14 mai 2006
C'est effrayant
=> De se ressembler à ce point...
Une de mes copines
vendredi soir : "Je veux un mec... mais je suis difficile. Il faut
qu'il m'évite la routine, qu'il ait de l'humour au quotidien.
J'aimerais qu'il me comprenne, qu'il soit sensible. J'aimerais qu'il
m'aide à vivre et accomplir les trois femmes que j'ai en moi : la
femme, la mère et la putain. Il faut qu'il me domine au lit. Il faut
qu'il me permette d'exposer mes émotions mais je veux pas que ca soit
une gonzesse. J'ai abandonné depuis longtemps l'idée que mon homme
doive écouter tout ce que je dis ou mes conversations avec mes copines.

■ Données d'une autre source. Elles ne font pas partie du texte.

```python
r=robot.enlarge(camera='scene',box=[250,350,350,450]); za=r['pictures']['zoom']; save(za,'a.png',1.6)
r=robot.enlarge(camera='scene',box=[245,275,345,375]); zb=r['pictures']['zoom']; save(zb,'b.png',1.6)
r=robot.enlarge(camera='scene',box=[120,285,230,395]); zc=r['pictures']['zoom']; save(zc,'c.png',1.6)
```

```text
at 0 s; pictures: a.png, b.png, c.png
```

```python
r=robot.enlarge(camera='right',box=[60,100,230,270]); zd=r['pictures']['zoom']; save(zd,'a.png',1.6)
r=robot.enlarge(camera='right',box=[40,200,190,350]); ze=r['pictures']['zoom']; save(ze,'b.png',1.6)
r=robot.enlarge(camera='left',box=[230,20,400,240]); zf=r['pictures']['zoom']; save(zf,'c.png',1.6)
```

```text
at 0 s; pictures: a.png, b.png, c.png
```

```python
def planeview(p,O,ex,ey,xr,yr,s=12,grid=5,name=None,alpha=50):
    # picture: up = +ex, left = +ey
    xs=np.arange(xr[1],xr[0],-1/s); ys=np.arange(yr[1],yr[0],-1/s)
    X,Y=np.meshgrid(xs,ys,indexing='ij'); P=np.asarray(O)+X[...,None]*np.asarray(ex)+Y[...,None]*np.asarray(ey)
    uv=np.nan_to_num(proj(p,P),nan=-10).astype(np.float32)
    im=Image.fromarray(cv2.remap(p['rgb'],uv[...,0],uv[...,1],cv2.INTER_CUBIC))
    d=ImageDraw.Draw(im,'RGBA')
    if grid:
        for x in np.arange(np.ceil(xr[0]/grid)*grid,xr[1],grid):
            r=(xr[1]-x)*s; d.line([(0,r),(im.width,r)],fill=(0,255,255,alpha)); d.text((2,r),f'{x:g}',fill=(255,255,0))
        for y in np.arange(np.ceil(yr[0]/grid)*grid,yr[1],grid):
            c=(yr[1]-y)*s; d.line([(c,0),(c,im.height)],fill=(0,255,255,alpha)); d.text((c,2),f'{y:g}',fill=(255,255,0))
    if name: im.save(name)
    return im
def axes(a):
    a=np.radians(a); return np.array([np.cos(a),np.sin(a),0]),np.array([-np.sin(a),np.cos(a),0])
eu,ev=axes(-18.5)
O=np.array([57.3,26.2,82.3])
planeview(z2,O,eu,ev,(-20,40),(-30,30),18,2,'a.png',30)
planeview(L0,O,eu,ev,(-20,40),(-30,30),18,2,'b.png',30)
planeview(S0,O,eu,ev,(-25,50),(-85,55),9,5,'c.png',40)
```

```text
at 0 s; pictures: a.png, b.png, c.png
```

Je veux un homme. Un mâle. Un mec qui me fait me sentir femme. Un mec
avec ses défauts de mec mais qui me convienne."
Elle n'est pas
difficile. Elle veut juste ce que je voulais sans le savoir. Elle met
en mots ce qui me convient pour l'instant, la relation ideale de mon
quotidien. Elle veut ce que j'ai trouvé sans même y penser. J'étais
perdue, j'avais des envies floues. Je savais ce que je ne voulais
pas/plus. Et puis je l'ai rencontré. Après seulement, j'ai réfléchi.
J'ai réfléchi vendredi soir.
Je suis avec la personne qui me
convient le mieux depuis longtemps. Je suis avec la personne qui
équilibre tous mes balancements, ma petite lumière au bout du tunnel.
Mes racines quand je bascule et mes ailes quand je m'apesantit. Ma
raison égarée et mon enthousiasme parfois défaillant. Le chercheur de
ma vérité sous mes couches de carapace.
Il est loin d'être
parfait. Il est même passablement énervant. Mais tout ce qu'il
m'apporte vaut bien que je me coltine les défauts de son caractère.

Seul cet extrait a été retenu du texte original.